Cauchy's Theorem
Cauchy's Theorem
Cauchy's Theorem is a foundational result in Abstract Algebra. Historically, it provided a critical understanding of group theory by demonstrating the existence of elements of specific orders in finite groups.

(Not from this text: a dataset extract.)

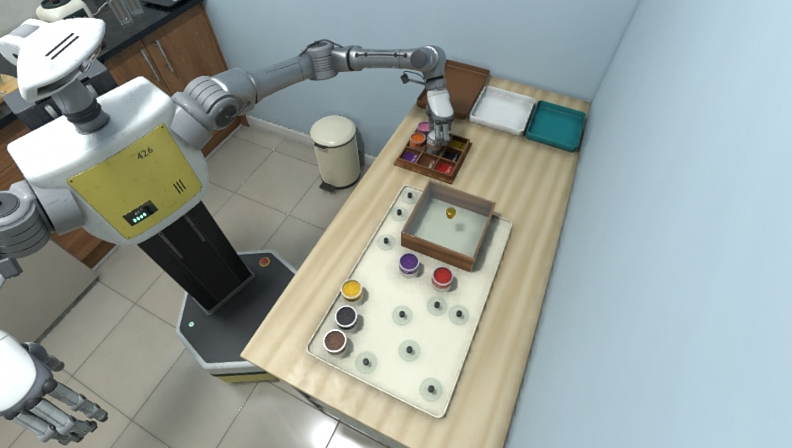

The importance of Cauchy's Theorem lies in its role in analyzing group structures, making it a cornerstone in modern mathematical studies.
What You Will Learn?
In this post, you will explore:
- Theorem-1: If \((G,\circ)\) is a finite commutative group of order \(n\) such that \(p\big| n\) where \(p\) is a prime then \(G\) contains an element of order \(p\).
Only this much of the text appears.